Yellow fever virus cDNA and Antigen

Yellow fever is a mosquito-borne tropical disease caused by the yellow fever virus. Symptoms can include fever, jaundice, muscle pain, nausea, vomiting and fatigue. In rare cases, it can progress to a more severe form, which can cause bleeding and organ failure. Vaccination is the best way to prevent yellow fever.

The specific antigens used to detect yellow fever virus infection are the nucleoprotein (NP) and envelope (E) proteins. Antibodies to the NP and E proteins can be detected using immunoassays such as ELISA (enzyme-linked immunosorbent assay), Western blot, and immunofluorescence.

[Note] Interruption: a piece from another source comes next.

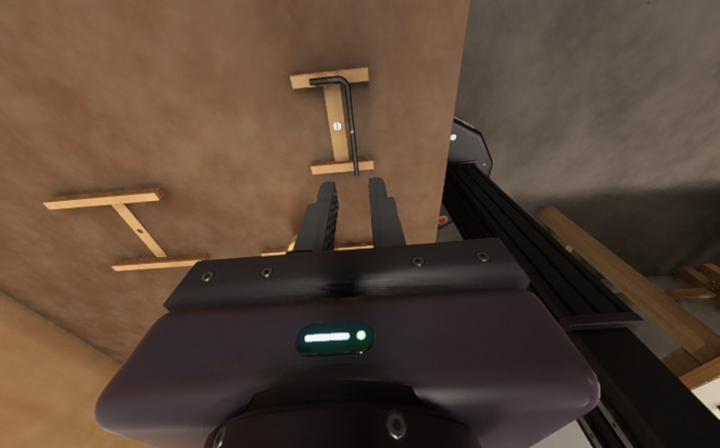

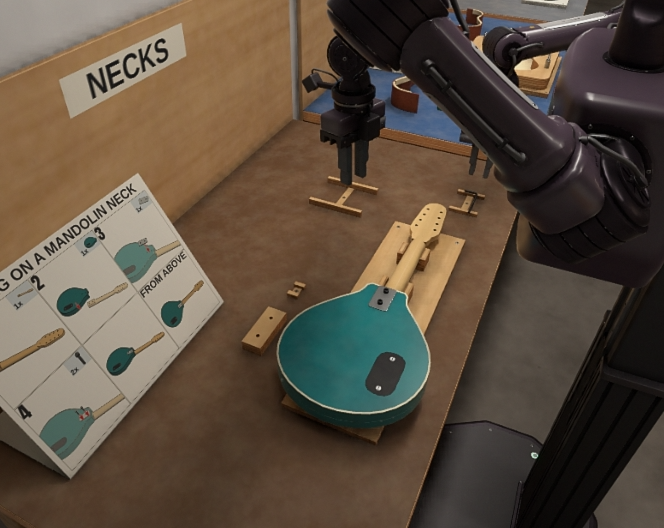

The Yellow Fever Virus genome is composed of single-stranded, positive-sense RNA. It is about 10.7 kilobases in length and encodes three structural proteins and seven non-structural proteins. The structural proteins are the capsid protein, envelope protein, and the membrane protein. The non-structural proteins are the enzymes required for viral replication, transcription, and translation.

One of the key proteins of YFV is the envelope protein (E), which is responsible for the attachment of the virus to host cells and the fusion of the viral and cellular membranes. Another important protein is the small envelope protein M, which plays a role in the assembly and release of the virus particles. The protein C is involved in the maturation of the virus particle, and non-structural protein 1 and 2A are important for viral replication.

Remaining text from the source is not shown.